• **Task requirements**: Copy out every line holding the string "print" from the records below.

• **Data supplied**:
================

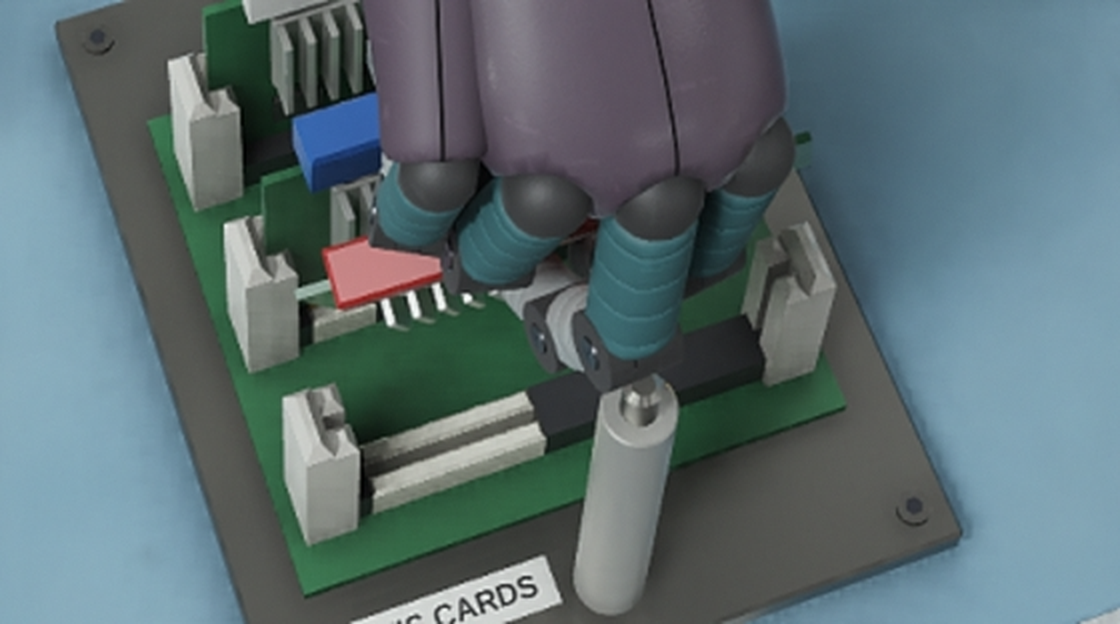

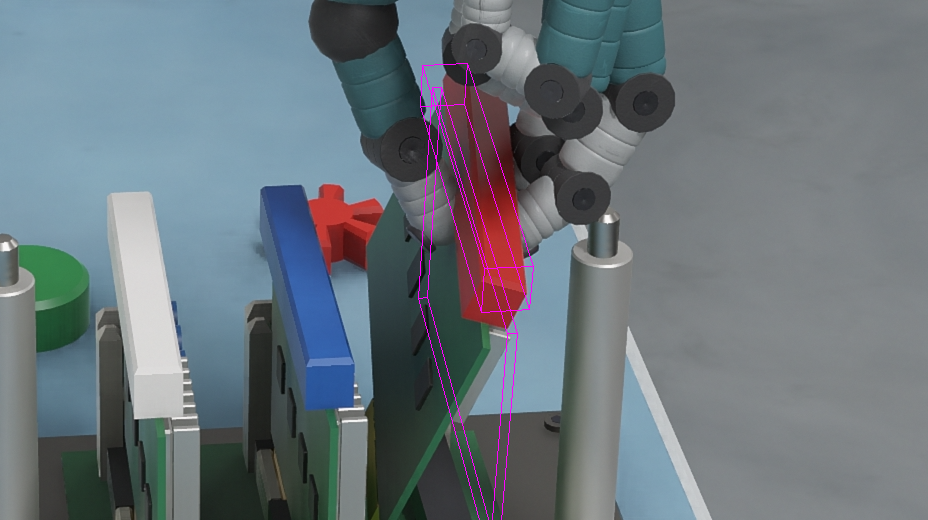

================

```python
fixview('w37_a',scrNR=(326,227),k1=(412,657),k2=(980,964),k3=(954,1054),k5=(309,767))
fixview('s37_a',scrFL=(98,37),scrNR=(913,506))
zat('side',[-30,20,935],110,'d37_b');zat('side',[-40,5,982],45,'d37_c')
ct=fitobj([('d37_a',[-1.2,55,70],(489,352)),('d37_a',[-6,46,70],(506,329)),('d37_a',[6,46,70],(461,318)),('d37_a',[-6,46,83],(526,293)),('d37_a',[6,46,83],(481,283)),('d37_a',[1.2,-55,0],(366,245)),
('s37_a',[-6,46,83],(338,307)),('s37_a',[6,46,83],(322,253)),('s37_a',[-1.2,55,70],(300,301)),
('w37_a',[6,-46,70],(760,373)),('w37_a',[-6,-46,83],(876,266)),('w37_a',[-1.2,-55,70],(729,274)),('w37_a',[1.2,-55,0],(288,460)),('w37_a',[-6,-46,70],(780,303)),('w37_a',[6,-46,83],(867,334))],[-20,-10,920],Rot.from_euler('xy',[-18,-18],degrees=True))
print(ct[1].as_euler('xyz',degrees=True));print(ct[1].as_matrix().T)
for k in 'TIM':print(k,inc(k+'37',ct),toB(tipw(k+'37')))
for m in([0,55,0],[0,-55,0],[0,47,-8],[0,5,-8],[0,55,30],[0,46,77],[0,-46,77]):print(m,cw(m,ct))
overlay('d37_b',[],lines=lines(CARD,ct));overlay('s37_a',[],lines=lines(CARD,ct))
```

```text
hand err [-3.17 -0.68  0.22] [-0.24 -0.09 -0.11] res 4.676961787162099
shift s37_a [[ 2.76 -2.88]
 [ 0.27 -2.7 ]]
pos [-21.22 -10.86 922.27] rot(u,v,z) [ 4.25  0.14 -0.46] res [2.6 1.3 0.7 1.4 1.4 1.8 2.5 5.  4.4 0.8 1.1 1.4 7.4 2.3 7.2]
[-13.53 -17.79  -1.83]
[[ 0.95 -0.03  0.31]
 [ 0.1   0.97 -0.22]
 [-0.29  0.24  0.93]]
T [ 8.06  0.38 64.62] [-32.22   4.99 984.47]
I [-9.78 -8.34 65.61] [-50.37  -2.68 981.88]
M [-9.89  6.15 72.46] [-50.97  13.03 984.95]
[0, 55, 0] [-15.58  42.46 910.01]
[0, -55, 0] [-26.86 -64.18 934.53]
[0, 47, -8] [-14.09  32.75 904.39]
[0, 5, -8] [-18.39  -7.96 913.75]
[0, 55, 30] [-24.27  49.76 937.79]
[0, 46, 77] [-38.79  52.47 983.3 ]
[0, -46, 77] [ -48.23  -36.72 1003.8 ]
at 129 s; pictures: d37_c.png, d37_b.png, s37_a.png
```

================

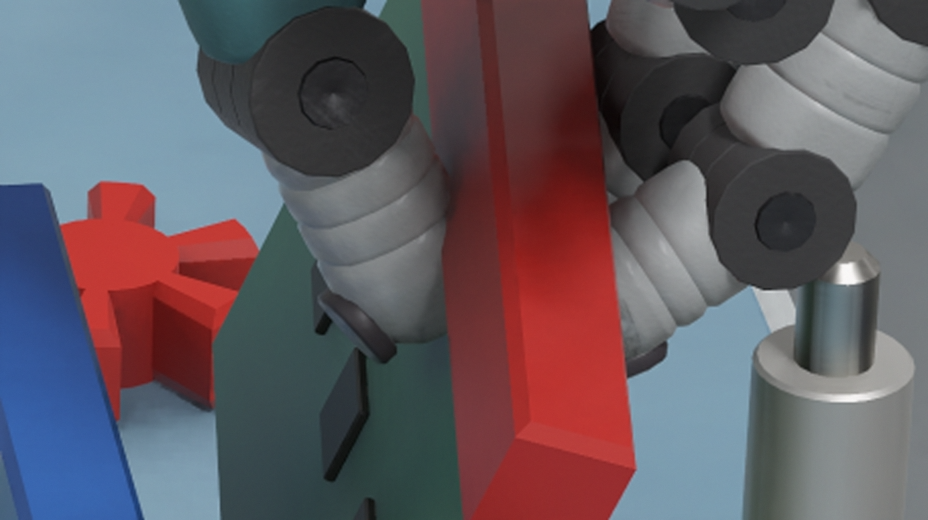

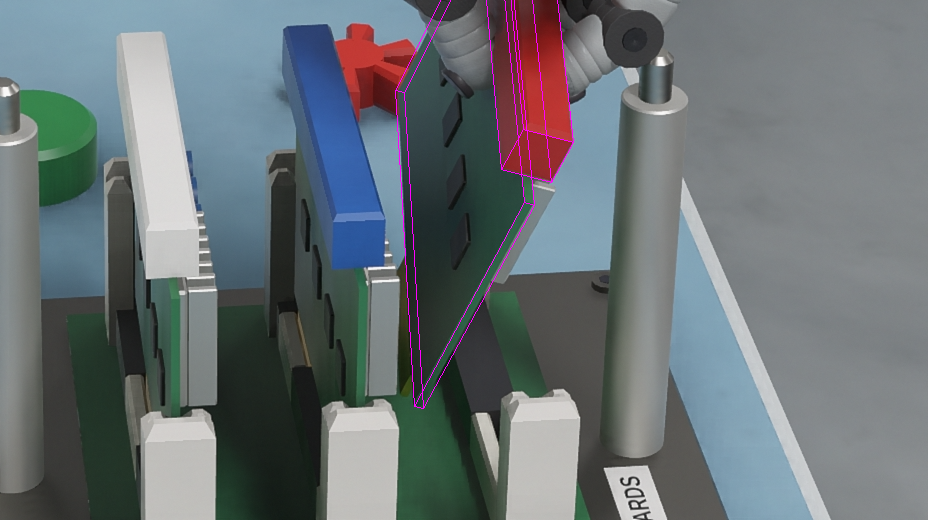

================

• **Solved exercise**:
print(ct[1].as_euler('xyz',degrees=True));print(ct[1].as_matrix().T)
for k in 'TIM':print(k,inc(k+'37',ct),toB(tipw(k+'37')))
for m in([0,55,0],[0,-55,0],[0,47,-8],[0,5,-8],[0,55,30],[0,46,77],[0,-46,77]):print(m,cw(m,ct))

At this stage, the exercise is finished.